Lemons and bluebirds for dark days

Sherri Gardner HowellFarragut, Kitchen Table Talk

I love country music. Put it together with some down-home gospel, and it goes a long way toward keeping spirits up during these days of fear and unknown.


One of my favorite country songs is “Bluebird,” by Miranda Lambert because I think it sounds like me. She sings of being a page turner, one who keeps digging down for the deep, a giver and a rhymer who likes to make sense of things.

But the best part is the refrain:

And if the house just keeps on winning,

I got a wildcard up my sleeve.

And if love keeps giving me lemons,

I’ll just mix ’em in my drink.

And if the whole wide world stops singing

And all the stars go dark,

I’ll keep a light on in my soul;

Keep a bluebird in my heart.

I ran across some creative small business owners this week that mixed up a lot of lemons into their drinks, played their wildcards and kept those bluebirds singing. I have two stories to share with you so far. This week, Dandy Lions, a Maryville retail business. Next week: Above the Rest Event and Balloon Design.

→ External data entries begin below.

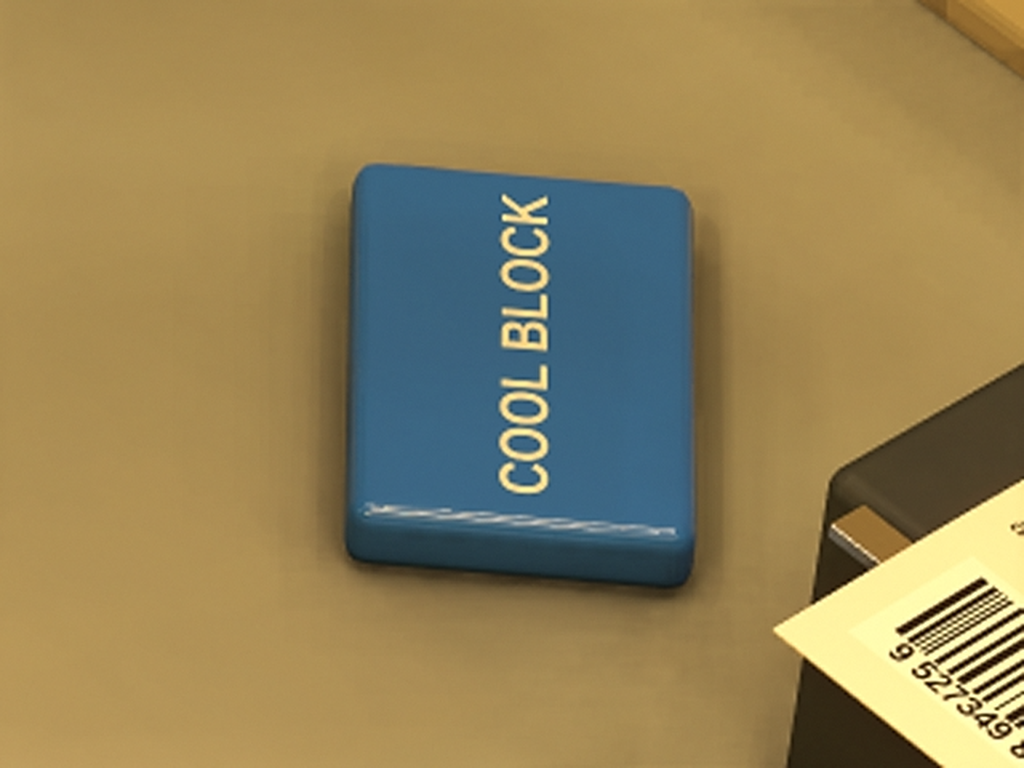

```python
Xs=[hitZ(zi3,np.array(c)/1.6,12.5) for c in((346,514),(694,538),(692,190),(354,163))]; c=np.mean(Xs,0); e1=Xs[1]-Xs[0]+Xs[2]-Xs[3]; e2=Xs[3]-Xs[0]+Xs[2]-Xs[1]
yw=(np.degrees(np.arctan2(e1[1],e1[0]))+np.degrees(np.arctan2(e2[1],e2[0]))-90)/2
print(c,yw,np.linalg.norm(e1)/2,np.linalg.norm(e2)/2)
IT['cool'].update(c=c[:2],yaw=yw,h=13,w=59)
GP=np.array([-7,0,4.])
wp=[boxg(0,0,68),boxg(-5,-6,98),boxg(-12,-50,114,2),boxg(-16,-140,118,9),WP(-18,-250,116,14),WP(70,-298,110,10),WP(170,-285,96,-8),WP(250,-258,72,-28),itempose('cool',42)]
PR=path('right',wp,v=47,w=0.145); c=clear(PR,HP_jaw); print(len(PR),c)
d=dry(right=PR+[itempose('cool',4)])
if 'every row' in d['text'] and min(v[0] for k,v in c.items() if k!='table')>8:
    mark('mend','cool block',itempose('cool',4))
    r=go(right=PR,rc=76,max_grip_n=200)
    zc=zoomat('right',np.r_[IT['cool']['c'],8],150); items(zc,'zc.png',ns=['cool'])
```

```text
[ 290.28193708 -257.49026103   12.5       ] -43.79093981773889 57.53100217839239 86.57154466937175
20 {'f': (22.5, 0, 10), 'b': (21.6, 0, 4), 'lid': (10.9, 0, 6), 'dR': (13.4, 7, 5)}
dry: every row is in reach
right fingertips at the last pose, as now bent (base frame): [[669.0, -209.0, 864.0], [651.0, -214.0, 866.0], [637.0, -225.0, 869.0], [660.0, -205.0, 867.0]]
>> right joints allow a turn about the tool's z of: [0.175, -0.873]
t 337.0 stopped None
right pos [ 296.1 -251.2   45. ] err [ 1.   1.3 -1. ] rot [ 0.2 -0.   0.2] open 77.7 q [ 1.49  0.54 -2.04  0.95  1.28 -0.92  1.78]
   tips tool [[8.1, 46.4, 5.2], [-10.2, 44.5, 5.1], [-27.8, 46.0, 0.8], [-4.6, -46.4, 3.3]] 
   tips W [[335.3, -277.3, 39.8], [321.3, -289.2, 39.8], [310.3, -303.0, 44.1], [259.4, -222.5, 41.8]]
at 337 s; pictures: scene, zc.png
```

Dandy Lions is a locally-owned gift shop in historic downtown Maryville. Joy Carver has built this business into a local favorite, a welcoming shop stocked-full with creative, unique gifts for all occasions. Joy began the business at home as a stationery business and opened a storefront in the spring of 2007. While she had a website, it wasn’t an ecommerce site. Social media was a good platform as well, to introduce her new products and help get people into the store.

The store was so welcoming and the interaction with customers so much a part of the business that this just felt like the way things should be.

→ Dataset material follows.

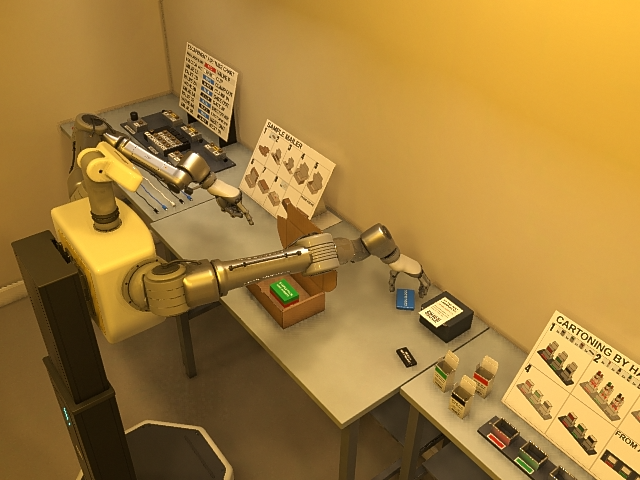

Until early March 2020. Joy returned from a vacation with her family with the news of the corona virus escalating in a way it hadn’t before they left. “I got to the store on that Monday. It was a rainy day, dark, and everything just seemed different in the store,” Joy says. “It was scary, and I felt a fear I haven’t felt in a long, long time. No one was out. News was rolling through, and it wasn’t good.”

Joy says that being the type of store Dandy Lions is and being in Maryville, “I was blessed to be a little behind the times. The store front brought in enough foot traffic. I have been surrounded and padded with local support since the day we opened. We felt this was who we were, what we were intended to be.”

But now Joy wasn’t sure. “Driving home that day, I just kept thinking: What should I do? Which way do I go?”

She says she felt she needed help beyond just reassurance. “Sometimes we just need our mentor, a voice of reason. I called Bryan Daniels, president of the Blount Chamber Partnership.”

It was a bit tricky, because Bryan is also a friend, but Joy got straight to the point. “I asked him, as a business owner, ‘What are you hearing? I am calling you because I need to know what’s happening. How bad can this get?’”

Bryan had no crystal ball, but he did have advice and an opinion that creative action might be needed.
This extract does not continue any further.